GCD is also a transductive approach where the model receives during training both a labeled dataset of known classes and an unlabeled dataset normally with a known number of classes (but not exclusively) and asked to labeled the unknown instances. Differently from the previously discussed problems, here the novel classes are not necessarily rare, and the dataset can be even overwhelmed by all these different classes. This setting was formalized by Vaze et al 2022 [^13] although the same setting had been explored before by the name of Open-World Semi-Supervised Learning [^14]. GCD has the same setting of Novel Category Discovery but the later imposes a restriction of no intersection between the set of known and unkown labels, so the model is only labeling new classes.

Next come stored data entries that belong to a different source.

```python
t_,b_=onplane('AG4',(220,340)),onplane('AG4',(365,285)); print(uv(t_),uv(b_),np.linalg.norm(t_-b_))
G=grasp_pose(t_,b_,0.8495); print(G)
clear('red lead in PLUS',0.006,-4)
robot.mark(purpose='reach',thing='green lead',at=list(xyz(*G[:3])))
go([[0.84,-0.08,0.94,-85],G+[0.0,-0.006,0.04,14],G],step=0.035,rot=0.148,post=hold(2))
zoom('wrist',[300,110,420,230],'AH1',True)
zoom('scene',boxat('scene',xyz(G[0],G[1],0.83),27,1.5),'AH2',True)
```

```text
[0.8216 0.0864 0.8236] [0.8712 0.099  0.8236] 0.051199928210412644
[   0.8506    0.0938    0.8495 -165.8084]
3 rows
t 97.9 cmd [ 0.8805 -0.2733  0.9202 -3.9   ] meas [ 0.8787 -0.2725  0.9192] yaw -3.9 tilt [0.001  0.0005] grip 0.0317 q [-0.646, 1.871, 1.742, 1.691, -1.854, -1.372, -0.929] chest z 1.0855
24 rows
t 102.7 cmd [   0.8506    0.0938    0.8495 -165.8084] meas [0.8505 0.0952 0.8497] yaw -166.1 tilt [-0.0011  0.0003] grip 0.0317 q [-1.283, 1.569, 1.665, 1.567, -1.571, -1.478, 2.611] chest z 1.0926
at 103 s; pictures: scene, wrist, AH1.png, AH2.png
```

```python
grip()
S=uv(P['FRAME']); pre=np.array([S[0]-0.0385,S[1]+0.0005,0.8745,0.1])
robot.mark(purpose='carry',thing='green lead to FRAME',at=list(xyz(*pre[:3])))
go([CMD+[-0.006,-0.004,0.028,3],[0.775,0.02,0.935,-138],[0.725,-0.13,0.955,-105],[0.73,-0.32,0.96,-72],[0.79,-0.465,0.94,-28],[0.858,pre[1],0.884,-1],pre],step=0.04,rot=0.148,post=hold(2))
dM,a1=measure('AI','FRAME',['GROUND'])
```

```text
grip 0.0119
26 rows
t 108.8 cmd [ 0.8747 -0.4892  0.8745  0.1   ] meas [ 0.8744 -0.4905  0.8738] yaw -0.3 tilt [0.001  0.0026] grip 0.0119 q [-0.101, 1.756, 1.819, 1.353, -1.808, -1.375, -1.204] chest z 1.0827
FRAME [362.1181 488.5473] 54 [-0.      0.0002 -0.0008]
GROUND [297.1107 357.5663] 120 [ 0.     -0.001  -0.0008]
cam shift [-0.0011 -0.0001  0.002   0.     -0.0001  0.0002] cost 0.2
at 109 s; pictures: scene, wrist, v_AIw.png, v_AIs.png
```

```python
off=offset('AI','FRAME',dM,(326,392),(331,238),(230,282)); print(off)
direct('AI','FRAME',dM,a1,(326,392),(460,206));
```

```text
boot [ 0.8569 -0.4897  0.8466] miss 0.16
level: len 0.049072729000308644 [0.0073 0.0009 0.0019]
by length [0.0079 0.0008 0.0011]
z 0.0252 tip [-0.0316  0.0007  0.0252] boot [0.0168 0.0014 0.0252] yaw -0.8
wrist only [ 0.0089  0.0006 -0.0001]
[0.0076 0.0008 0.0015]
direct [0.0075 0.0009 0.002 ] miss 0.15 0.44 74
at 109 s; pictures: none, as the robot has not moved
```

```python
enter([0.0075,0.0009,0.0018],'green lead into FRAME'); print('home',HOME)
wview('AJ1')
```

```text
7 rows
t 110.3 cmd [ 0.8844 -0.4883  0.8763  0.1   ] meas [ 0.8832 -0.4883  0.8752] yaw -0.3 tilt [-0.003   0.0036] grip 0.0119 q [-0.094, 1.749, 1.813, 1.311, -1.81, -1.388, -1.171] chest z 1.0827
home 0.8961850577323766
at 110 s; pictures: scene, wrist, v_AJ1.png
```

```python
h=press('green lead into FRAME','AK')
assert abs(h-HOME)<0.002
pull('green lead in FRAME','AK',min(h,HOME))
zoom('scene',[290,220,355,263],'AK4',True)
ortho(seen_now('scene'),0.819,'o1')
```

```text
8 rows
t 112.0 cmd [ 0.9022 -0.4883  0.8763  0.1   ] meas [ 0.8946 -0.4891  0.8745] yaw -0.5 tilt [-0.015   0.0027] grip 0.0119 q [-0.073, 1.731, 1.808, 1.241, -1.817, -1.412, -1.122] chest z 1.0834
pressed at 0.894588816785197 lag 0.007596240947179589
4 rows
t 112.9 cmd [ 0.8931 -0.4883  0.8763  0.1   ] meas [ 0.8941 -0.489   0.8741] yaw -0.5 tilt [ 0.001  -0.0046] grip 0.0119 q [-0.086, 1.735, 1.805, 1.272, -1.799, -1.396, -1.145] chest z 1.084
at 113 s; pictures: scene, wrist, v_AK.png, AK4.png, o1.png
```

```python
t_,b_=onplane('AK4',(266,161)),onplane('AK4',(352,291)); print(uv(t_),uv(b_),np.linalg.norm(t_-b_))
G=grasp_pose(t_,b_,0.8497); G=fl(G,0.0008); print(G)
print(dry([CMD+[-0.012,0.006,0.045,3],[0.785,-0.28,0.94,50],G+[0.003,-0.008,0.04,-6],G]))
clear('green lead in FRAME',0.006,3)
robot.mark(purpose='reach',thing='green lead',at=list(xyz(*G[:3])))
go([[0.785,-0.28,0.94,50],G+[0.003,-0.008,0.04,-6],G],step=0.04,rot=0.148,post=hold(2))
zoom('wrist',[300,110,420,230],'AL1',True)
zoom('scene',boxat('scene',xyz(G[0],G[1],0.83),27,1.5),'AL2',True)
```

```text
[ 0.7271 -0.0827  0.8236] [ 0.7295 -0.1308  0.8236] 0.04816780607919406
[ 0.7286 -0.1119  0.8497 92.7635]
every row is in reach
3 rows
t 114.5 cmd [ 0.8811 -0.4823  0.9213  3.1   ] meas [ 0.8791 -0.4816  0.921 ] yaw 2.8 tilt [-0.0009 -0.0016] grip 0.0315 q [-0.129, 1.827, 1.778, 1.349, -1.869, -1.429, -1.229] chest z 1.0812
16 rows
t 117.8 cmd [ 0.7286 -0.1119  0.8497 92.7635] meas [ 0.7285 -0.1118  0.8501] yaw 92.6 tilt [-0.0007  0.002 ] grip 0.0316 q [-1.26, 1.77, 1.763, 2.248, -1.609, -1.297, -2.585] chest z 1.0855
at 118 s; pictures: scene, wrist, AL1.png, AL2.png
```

Zero/Few-shot learning and other related settings

Closely related to Open-set Recognition we can cite domains such as such Zero/few-shot learning, classification with reject option and Open-World Learning [^5]. In Zero-shot classification the model is trained to predict classes with labeled positive training examples seen during training (known known classes) and also classes that only have side information (unknown known classes). An example would be training an image classifier with images of farm animals but also feeding the model texts about wild animals. This way by combining both its visual knowledge of a farm horse and a text that says "a zebra is like a horse with black and white stripes" the model is able to identify a zebra during test although never having seen an image of one. Few-shot would be the same but the model instead has a few positively labeled image examples of the "unknown known classes" (like the zebra) on top of its images of "known known classes". Open-World learning is an evolution of OSR where the model is tasked with doing everything an OSR classifier does and also perform incremental learning to update the model continually as unknown unknown classes appear, without forgetting the known known classes.

Conclusion

This is a rapidly evolving field, as you read this article it might probably be already a little outdated. If you want to check more references on the subject I recommend to check out some of the articles in my zotero library and also to check out the survey by Yang et al 2022 [^1].